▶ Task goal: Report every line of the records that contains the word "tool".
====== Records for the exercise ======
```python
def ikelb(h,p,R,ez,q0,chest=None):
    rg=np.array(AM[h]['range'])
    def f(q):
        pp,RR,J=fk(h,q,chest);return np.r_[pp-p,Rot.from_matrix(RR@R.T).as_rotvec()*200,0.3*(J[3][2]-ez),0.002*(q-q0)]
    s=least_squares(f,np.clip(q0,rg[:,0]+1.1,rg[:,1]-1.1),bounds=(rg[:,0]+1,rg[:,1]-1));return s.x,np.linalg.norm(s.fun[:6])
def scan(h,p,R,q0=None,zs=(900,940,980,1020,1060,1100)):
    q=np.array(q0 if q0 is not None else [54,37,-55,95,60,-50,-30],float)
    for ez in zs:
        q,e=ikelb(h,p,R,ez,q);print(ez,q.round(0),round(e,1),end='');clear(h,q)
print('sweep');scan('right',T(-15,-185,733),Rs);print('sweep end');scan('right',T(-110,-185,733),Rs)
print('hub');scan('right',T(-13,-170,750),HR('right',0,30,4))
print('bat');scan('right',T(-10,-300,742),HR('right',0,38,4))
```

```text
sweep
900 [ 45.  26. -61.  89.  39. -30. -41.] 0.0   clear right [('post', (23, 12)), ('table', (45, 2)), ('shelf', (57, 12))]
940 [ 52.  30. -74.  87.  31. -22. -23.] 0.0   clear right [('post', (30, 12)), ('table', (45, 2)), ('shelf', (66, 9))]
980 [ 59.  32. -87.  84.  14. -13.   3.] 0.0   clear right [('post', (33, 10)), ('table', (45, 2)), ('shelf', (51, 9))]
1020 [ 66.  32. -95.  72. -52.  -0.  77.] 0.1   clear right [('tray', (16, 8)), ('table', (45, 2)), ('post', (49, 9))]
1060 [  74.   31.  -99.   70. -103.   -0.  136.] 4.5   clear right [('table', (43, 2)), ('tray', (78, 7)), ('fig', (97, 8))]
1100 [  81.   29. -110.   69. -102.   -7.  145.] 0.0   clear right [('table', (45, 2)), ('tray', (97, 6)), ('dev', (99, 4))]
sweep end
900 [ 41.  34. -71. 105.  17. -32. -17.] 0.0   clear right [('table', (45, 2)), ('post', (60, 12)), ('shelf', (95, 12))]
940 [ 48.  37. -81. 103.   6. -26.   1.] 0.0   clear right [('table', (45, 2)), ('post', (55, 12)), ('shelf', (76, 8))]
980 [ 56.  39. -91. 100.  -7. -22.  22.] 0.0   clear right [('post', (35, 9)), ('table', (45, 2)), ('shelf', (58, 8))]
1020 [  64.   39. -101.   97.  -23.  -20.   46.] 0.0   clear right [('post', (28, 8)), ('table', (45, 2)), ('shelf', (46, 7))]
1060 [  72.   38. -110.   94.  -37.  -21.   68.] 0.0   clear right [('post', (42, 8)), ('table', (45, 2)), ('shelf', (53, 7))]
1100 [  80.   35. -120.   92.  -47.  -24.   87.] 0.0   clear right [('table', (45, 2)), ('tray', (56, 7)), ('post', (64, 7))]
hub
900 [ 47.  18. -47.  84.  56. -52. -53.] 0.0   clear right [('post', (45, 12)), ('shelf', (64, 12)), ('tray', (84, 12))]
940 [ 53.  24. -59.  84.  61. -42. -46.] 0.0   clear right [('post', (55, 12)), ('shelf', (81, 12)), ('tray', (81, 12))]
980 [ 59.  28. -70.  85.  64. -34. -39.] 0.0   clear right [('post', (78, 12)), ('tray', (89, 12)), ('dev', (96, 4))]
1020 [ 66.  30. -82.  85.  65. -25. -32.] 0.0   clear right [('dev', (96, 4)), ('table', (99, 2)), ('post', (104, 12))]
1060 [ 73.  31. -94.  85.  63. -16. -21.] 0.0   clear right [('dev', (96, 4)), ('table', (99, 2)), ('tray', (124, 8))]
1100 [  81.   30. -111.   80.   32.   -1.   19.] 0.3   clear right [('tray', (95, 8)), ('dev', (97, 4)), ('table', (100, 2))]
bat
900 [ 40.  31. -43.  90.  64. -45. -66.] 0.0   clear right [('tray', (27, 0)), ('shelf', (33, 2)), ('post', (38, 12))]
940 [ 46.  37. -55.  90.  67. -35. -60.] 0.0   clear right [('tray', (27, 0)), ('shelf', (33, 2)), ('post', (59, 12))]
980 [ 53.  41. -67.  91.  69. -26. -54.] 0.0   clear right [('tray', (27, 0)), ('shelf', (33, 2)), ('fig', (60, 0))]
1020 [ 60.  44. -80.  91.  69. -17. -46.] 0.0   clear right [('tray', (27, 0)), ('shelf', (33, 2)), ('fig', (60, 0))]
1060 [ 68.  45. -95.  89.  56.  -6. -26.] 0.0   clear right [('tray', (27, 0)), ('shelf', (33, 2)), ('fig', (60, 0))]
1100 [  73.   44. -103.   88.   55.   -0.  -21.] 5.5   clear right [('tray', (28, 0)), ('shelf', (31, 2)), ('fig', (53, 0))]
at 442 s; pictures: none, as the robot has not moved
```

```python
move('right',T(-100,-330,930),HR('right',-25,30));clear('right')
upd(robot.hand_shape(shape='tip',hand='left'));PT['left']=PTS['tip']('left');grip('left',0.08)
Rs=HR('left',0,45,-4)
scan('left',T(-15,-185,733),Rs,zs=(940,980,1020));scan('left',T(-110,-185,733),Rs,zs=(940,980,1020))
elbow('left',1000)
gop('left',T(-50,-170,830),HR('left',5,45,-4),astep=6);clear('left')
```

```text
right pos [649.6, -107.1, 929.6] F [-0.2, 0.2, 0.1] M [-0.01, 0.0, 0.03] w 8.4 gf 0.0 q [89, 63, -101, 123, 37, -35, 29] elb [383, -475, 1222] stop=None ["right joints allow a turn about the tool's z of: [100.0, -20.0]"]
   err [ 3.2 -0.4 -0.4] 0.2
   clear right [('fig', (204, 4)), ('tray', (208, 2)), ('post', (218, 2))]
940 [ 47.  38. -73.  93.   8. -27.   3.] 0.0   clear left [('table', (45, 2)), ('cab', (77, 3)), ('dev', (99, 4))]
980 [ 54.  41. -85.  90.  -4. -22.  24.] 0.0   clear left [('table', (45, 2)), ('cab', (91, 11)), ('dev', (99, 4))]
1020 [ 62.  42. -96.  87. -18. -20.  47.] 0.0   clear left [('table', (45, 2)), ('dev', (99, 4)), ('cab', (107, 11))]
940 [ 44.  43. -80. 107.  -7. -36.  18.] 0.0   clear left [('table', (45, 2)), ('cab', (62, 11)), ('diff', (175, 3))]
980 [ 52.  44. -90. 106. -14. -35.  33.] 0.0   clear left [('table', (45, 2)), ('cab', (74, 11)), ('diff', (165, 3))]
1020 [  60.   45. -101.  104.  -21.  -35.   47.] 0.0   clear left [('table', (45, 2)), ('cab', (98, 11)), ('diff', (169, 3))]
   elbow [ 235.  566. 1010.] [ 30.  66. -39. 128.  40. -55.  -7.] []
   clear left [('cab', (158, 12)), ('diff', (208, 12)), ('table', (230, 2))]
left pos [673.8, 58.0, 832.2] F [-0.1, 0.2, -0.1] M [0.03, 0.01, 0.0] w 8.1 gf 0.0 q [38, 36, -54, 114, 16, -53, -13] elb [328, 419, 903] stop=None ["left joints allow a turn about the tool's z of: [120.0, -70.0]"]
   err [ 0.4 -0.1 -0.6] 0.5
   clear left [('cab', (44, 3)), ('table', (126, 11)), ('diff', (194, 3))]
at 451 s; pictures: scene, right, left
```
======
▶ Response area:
right pos [649.6, -107.1, 929.6] F [-0.2, 0.2, 0.1] M [-0.01, 0.0, 0.03] w 8.4 gf 0.0 q [89, 63, -101, 123, 37, -35, 29] elb [383, -475, 1222] stop=None ["right joints allow a turn about the tool's z of: [100.0, -20.0]"]
left pos [673.8, 58.0, 832.2] F [-0.1, 0.2, -0.1] M [0.03, 0.01, 0.0] w 8.1 gf 0.0 q [38, 36, -54, 114, 16, -53, -13] elb [328, 419, 903] stop=None ["left joints allow a turn about the tool's z of: [120.0, -70.0]"]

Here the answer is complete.